Death at the Château Noir (1960) by E. and M.A. Radford

Over the past two years, Dean Street Press expanded their catalog with reissues of six obscure, hard-to-get forensic detective novels written by a spousal writing team, Edwin and Mona A. Radford, who were strongly influenced by Freeman Wills Crofts, R. Austin Freeman and Ellery Queen – resulting in an amalgamation of the American and British detective story. For example, Murder Isn't Cricket (1946) is a thoroughly British sporting mystery grounded in scientific detective work and littered with challenges to the reader.

I've read all six of them and likely had to wait until DSP reprinted the next three novels in early 2021, but then changed upon a hardback copy (no dust jacket) of one of the scarcer titles in the Dr. Harry Manson series.

You can't find much online about Death at the Château Noir (1960), the twelfth Dr. Manson novel, except for a small, blurry cover image of the Ulvercroft edition and a brief plot description, "evil kills a succession of owners of the chateau," in a 1990 large print bibliography (PDF). A more detailed synopsis in my copy suggested a detective story reminiscent of John Dickson Carr's "The Devil's Saint," complete with rooms-that-kill, but turned out to be much closer to John Rhode and Douglas Clark. An ingenious little story that produced "a death method unique in the annals of detective fiction."

Dr. Harry Manson is on holiday in Menton, on the French Riviera, where he obverses from a balcony an elaborate funeral procession, "a picture from the medieval ages come to life," passing by which had started at the Château Castellare – "a square, ugly erection of grey stone" with two towers.
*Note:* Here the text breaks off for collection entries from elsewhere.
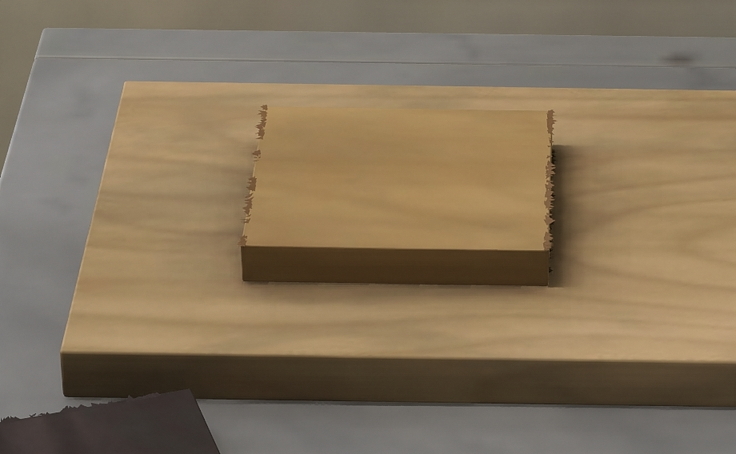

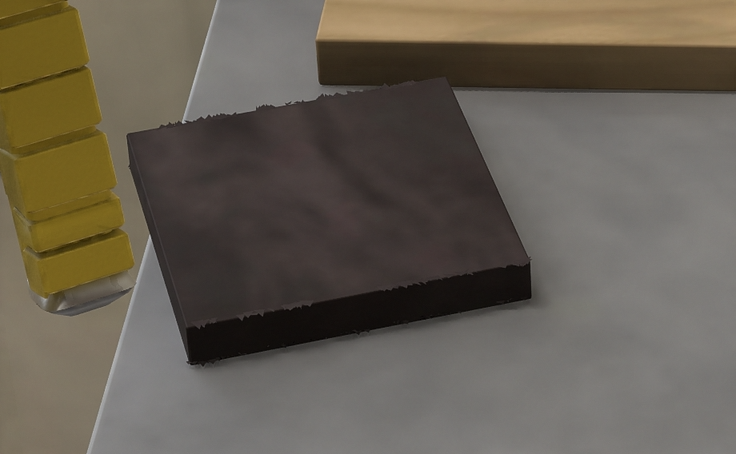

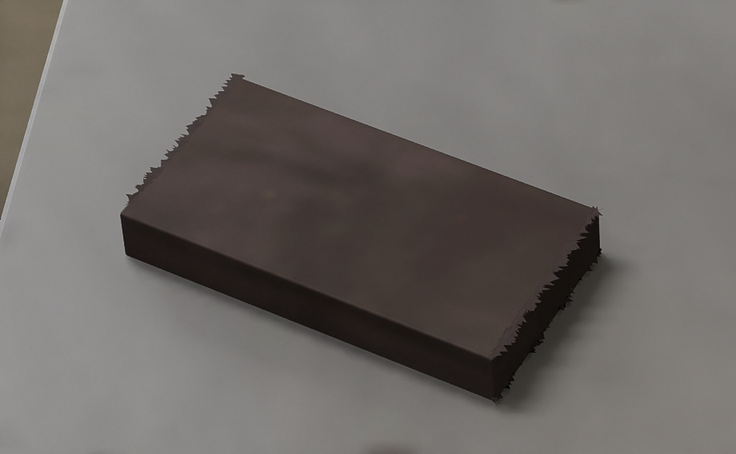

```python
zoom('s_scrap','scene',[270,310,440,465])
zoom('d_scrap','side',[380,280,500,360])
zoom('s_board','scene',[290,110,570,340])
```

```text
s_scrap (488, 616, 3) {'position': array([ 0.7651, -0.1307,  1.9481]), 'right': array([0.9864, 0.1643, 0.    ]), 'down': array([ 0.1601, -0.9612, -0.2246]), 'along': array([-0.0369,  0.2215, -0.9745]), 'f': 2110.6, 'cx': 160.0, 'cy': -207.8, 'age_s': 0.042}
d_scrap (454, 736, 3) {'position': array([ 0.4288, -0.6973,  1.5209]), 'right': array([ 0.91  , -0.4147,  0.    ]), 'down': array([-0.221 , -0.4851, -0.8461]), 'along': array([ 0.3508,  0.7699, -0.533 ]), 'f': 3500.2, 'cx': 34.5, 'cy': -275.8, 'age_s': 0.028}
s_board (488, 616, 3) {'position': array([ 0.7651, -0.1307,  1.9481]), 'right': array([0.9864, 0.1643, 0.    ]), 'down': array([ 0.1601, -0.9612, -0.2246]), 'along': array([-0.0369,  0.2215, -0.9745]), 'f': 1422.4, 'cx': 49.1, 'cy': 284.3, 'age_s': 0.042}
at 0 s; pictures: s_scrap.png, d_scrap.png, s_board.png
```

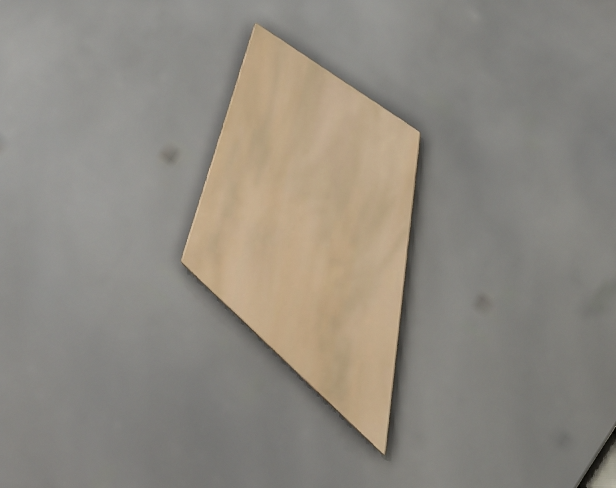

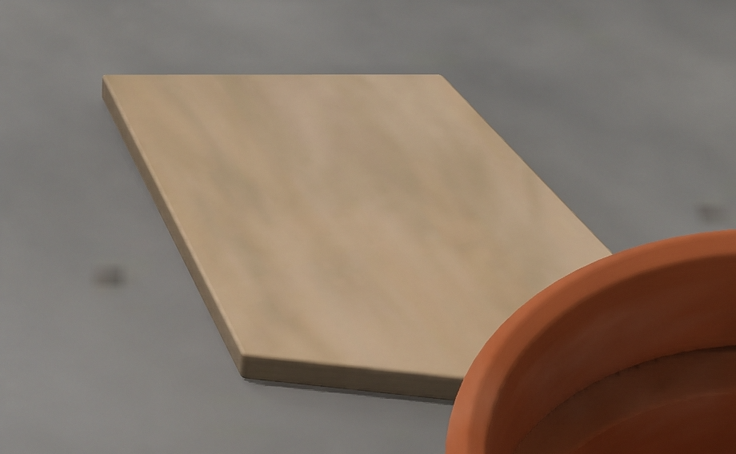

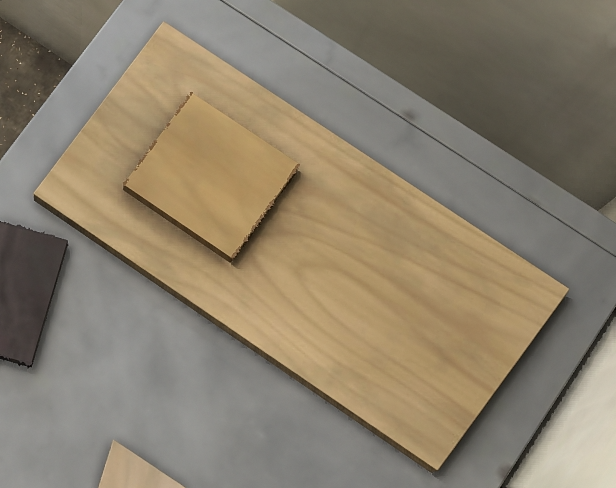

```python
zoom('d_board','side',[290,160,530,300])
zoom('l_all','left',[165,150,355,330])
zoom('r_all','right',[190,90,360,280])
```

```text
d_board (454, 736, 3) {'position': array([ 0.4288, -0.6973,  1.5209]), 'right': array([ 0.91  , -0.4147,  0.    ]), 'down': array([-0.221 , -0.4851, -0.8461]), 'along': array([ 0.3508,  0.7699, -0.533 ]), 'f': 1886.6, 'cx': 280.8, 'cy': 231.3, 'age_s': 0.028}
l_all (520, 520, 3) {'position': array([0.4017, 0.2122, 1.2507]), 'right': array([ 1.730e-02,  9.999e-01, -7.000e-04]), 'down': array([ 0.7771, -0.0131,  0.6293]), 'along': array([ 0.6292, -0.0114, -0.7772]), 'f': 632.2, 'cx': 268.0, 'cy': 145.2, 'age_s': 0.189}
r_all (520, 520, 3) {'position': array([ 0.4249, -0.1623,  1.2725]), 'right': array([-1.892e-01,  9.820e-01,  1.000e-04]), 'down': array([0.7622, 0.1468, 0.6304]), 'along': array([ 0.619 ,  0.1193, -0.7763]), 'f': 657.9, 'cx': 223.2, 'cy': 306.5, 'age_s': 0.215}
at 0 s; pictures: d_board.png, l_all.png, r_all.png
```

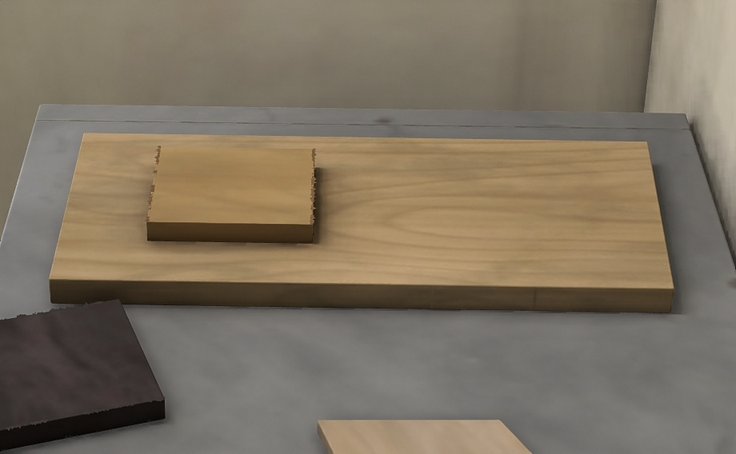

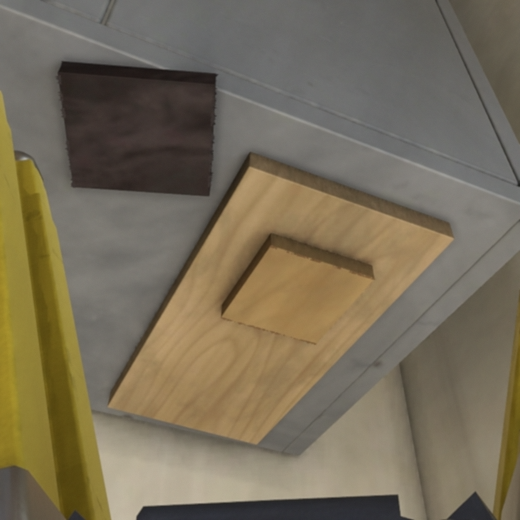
An ill, foreboding place where death is delivered in "nasty ways" and locals have come to call it Château Noir. So the black château changed owners numerous times over the centuries, but, more often than not, it ended in tragedy. And the present owners were not spared a similar fate.

Angus Mackinnon, "a self-made Yorkshireman," bought the château, but, one day, he was taken ill, developed jaundice and passed away. When his children returned from the funeral, in Yorkshire, their plane crashed. Philip Mackinnon broke his ribs and his sister, Mrs. Lilleth Egon, had her face badly burned, which required months of plastic surgery and recovery.

So another one of those local legends people continue to elaborate on with each passing, but Dr. Manson gets to witness several incidents directly linked to the Mackinnons. Philip Mackinnon unexpected pass away from heart failure and the frightened servants left en bloc, but, even more curious, is Dr. Manson's chance meeting with an old acquaintance, Frederick Burleigh – a legal adviser to an insurance company. Burgleigh was on his way to ask Philip about an inexplicable mistake in his signatures on a £15,000 life insurance policy. You can imagine Burleigh's surprise when Dr. Manson tells him Philip died shortly before his arrival.

However, it takes several months these curious stories and incidents into a case of "death and superstitious beliefs" that "brought again drama to the black château." A case pitting Dr. Manson against a murderer who wiped out a whole family!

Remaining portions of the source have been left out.